La réprobation s’est élevée également dans le camp républicain.

L’ex-directeur de la CIA Michael Hayden a qualifié ces propos d’«extrêmement saisissants», qui «suggèrent soit une référence de très mauvais goût à un assassinat politique et une tentative d’humour, soit un incroyable manque de sensibilité».

Il fait partie de cinquante républicains ayant exercé d’importantes fonctions dans l’appareil américain de sécurité nationale qui ont dénoncé lundi l’ignorance et l’incompétence de Donald Trump.
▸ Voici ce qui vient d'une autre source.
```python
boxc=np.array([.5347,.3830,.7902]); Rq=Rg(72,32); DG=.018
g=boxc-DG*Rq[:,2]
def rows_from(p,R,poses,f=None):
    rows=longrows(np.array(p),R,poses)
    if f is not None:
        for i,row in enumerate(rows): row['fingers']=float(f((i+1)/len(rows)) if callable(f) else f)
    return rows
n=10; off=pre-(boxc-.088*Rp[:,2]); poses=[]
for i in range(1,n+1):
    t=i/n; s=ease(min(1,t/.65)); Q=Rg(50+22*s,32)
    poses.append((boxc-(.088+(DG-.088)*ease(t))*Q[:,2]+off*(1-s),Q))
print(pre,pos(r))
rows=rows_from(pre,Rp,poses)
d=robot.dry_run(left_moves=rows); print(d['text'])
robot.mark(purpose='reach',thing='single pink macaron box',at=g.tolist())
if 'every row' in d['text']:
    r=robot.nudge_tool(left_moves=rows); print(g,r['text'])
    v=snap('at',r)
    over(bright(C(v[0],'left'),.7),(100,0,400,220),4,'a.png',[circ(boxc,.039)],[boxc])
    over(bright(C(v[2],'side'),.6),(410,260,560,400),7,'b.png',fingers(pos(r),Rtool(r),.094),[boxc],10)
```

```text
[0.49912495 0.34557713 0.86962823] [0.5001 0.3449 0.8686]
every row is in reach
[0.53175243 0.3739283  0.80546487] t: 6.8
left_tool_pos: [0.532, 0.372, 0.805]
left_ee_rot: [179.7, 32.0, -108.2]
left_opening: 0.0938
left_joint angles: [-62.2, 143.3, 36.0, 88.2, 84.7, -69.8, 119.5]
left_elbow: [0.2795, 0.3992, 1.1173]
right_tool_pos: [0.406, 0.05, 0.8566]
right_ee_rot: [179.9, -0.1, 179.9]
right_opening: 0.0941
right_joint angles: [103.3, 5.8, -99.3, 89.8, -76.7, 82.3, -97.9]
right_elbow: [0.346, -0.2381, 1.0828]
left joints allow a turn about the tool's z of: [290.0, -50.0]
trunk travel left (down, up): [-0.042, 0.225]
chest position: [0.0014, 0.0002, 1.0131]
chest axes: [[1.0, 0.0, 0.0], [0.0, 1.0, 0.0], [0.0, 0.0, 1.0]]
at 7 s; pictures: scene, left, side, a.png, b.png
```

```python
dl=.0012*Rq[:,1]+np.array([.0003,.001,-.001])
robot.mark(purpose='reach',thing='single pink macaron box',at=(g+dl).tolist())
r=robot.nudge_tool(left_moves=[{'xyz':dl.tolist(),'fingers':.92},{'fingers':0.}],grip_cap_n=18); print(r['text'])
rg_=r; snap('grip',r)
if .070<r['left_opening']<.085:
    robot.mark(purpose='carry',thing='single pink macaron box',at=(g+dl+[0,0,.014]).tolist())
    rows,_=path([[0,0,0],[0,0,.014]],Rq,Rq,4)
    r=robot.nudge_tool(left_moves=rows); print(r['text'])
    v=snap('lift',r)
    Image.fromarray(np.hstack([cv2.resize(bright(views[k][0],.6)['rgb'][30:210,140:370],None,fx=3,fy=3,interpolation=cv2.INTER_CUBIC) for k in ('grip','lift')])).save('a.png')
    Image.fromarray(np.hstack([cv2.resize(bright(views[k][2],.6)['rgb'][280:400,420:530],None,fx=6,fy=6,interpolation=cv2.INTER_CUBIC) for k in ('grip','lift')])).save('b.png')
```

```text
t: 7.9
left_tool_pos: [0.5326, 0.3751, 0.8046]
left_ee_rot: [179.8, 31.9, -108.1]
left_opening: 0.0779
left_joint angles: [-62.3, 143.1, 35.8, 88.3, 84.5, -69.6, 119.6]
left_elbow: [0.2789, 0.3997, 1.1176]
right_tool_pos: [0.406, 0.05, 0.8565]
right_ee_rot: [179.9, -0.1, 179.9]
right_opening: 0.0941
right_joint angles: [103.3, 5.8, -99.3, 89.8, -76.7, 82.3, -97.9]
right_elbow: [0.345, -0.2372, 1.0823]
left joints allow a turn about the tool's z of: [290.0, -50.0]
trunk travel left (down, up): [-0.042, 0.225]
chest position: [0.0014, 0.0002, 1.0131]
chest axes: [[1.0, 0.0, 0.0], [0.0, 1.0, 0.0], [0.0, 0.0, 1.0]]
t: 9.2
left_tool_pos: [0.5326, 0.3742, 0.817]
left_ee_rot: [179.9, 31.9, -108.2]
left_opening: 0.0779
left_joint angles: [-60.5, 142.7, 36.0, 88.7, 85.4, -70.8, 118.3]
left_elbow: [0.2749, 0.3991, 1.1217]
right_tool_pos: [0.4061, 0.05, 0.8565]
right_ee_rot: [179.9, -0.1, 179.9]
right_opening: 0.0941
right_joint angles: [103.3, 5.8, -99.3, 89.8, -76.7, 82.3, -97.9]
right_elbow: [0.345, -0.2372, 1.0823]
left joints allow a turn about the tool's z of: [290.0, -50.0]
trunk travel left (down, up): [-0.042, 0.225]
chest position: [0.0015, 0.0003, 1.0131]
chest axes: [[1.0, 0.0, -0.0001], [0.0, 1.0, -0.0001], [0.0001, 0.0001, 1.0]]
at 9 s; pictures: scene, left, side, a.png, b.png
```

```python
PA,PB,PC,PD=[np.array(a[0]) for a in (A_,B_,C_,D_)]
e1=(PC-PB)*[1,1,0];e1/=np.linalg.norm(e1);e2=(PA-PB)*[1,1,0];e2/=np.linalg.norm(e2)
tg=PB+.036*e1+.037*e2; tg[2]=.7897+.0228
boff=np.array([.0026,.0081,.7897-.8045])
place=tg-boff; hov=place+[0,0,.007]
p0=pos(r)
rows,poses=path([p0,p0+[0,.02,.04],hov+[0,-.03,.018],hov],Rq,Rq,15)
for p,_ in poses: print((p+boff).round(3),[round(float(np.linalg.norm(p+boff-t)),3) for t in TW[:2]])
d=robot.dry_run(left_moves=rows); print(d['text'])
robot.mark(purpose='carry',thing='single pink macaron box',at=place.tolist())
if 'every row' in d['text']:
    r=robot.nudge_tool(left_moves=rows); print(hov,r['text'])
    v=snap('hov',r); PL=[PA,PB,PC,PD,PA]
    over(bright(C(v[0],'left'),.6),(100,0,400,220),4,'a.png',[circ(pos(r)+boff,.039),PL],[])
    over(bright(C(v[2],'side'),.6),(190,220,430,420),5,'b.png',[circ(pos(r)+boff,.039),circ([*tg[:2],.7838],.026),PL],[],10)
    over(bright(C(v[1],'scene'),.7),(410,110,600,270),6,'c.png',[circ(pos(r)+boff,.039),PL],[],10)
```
Dans une lettre ouverte publiée dans le New York Times, ils ont estimé que le milliardaire serait «le président le plus dangereux de l’histoire américaine».

L’influente sénatrice Susan Collins est allée dans le même sens mardi, affirmant dans le Washington Post qu’il «ne mérite» pas la Maison-Blanche et qu’elle ne le soutiendra pas.

Le Secret Service – qui assure la sécurité de hautes personnalités et notamment des deux candidats – a dit être «au courant» des commentaires de M. Trump, sans préciser s’il avait l’intention d’enquêter.